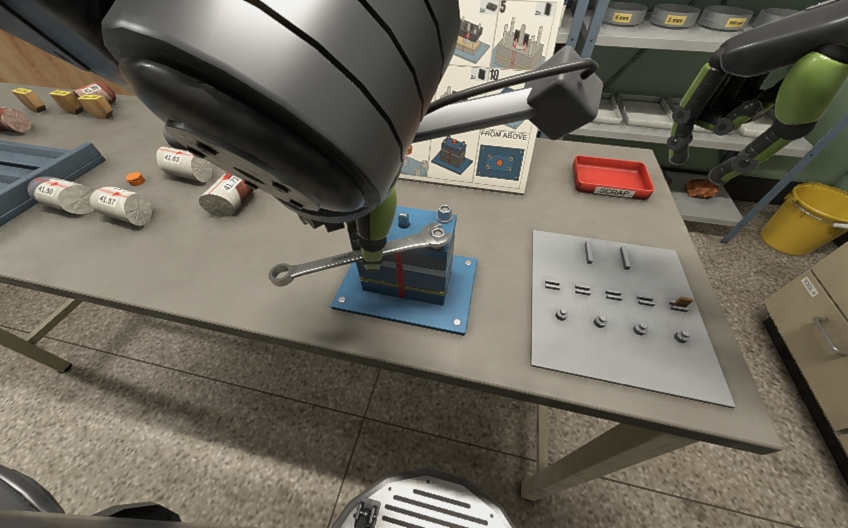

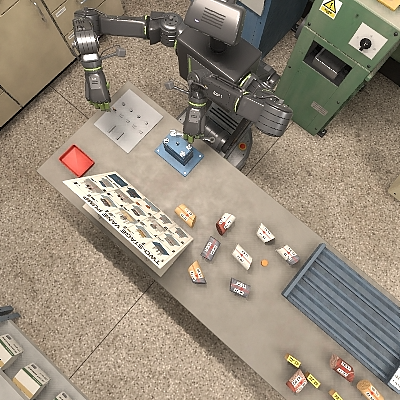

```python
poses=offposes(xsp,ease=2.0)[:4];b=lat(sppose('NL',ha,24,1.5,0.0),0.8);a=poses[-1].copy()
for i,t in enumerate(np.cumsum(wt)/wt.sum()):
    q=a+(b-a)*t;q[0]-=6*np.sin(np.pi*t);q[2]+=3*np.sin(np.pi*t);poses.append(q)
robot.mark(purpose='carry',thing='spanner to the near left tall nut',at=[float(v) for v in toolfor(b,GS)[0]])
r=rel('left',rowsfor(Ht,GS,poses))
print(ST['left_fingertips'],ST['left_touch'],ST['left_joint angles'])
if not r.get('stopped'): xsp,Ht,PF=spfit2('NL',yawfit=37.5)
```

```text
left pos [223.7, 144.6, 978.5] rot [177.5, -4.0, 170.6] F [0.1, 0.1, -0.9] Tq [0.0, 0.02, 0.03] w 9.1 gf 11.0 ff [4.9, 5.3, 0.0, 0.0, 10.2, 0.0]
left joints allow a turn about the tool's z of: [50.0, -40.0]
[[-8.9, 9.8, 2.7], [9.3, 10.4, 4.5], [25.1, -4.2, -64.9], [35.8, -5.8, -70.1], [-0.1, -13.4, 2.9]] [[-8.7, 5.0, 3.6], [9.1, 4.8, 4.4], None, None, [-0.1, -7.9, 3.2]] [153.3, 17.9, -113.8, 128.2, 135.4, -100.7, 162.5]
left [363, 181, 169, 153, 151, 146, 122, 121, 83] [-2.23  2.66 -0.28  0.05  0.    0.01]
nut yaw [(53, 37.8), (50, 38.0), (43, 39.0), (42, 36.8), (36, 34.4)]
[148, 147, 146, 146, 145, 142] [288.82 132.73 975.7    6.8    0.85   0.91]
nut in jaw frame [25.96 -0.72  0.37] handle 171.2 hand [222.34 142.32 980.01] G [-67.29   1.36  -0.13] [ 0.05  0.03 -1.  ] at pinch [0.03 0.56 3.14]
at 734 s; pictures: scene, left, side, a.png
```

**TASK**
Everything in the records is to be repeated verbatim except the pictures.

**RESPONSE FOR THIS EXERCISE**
```python
poses=offposes(xsp,ease=2.0)[:4];b=lat(sppose('NL',ha,24,1.5,0.0),0.8);a=poses[-1].copy()
for i,t in enumerate(np.cumsum(wt)/wt.sum()):
    q=a+(b-a)*t;q[0]-=6*np.sin(np.pi*t);q[2]+=3*np.sin(np.pi*t);poses.append(q)
robot.mark(purpose='carry',thing='spanner to the near left tall nut',at=[float(v) for v in toolfor(b,GS)[0]])
r=rel('left',rowsfor(Ht,GS,poses))
print(ST['left_fingertips'],ST['left_touch'],ST['left_joint angles'])
if not r.get('stopped'): xsp,Ht,PF=spfit2('NL',yawfit=37.5)
```

```text
left pos [223.7, 144.6, 978.5] rot [177.5, -4.0, 170.6] F [0.1, 0.1, -0.9] Tq [0.0, 0.02, 0.03] w 9.1 gf 11.0 ff [4.9, 5.3, 0.0, 0.0, 10.2, 0.0]
left joints allow a turn about the tool's z of: [50.0, -40.0]
[[-8.9, 9.8, 2.7], [9.3, 10.4, 4.5], [25.1, -4.2, -64.9], [35.8, -5.8, -70.1], [-0.1, -13.4, 2.9]] [[-8.7, 5.0, 3.6], [9.1, 4.8, 4.4], None, None, [-0.1, -7.9, 3.2]] [153.3, 17.9, -113.8, 128.2, 135.4, -100.7, 162.5]
left [363, 181, 169, 153, 151, 146, 122, 121, 83] [-2.23  2.66 -0.28  0.05  0.    0.01]
nut yaw [(53, 37.8), (50, 38.0), (43, 39.0), (42, 36.8), (36, 34.4)]
[148, 147, 146, 146, 145, 142] [288.82 132.73 975.7    6.8    0.85   0.91]
nut in jaw frame [25.96 -0.72  0.37] handle 171.2 hand [222.34 142.32 980.01] G [-67.29   1.36  -0.13] [ 0.05  0.03 -1.  ] at pinch [0.03 0.56 3.14]
at 734 s; pictures: scene, left, side, a.png
```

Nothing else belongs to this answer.